Notiziario: UN EROE DEI CIELI

UN EROE DEI CIELI

Il 9 gennaio 1960, a Rapallo (Genova) ci precedeva il Carabiniere Ernesto CABRUNA, un asso della nascente aviazione italiana, nato nel 1889 a Tortona (Alessandria). Nell'Arma fu impegnato nelle operazioni di soccorso per il terremoto di Messina nel 1908 e poi volontario nella guerra italo-turca del 1911-12, prima di partecipare alla Battaglia degli Altipiani nel 1916, quando fu insignito della Medaglia di Bronzo al Valor Militare. Diventato pilota fu impegnato in molte sortite, meritando ben due Medaglie d'Argento al Valor Militare. Pur essendosi dimesso dall'Arma dei Carabinieri Reali per partecipare all'impresa fiumana con il suo amico Gabriele D'ANNUNZIO, rimase sempre un Carabiniere e non esitò a sfidare in duello alla pistola lo scrittore Mario Carli, autore di un articolo offensivo verso l'Arma. Dopo l'annessione di Fiume all'Italia venne reintegrato nell'Arma, per poi passare con il grado di Capitano alla Regia Aeronautica. Per le sue gesta, il 24 maggio 1924 gli venne conferita, in commutazione della seconda medaglia d'argento, la Medaglia d'Oro al Valor Militare, con la seguente motivazione: "Magnifico asso cacciatore dell’aviazione, nella perfetta esecuzione di ordini come in arditissime iniziative, in combattimenti sostenuti e vinti con incredibile audacia anche da solo contro numero stragrande di temuti e ben agguerriti avversari, spesso in stato cagionevole di salute, prodigò in ogni circostanza di guerra la sua meravigliosa instancabile attività, con tempra di romano eroismo.
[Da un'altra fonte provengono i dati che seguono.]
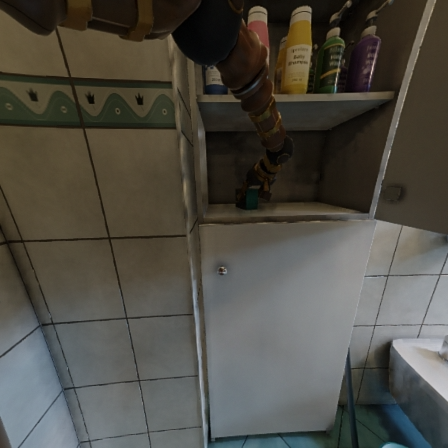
Nell’ultima grande offensiva, cui volle ad ogni costo partecipare, uscendo dall’ospedale ove era degente per ferita, pur avendo il braccio destro ancora immobile e dolorante e perciò trovandosi in condizioni di assoluta inferiorità, con inarrivabile tenacia di volere ed animosità, attaccava, in lontano campo di aviazione, vari apparecchi nemici pronti a partire e ne incendiava due. In altra occasione si slanciava in mezzo ad un gruppo di trenta apparecchi nemici, abbattendone uno ed ostacolando agli altri il raggiungimento del loro obiettivo, essendo per lui la superiorità numerica del nemico stimolo ad ingaggiare la lotta. Nelle più varie e difficili circostanze, dall’inizio alla fine della guerra, compiendo in complesso oltre 900 ore di volo, senza esitare di fronte alle più audaci imprese, rese alla Patria grandi e segnalati servizi".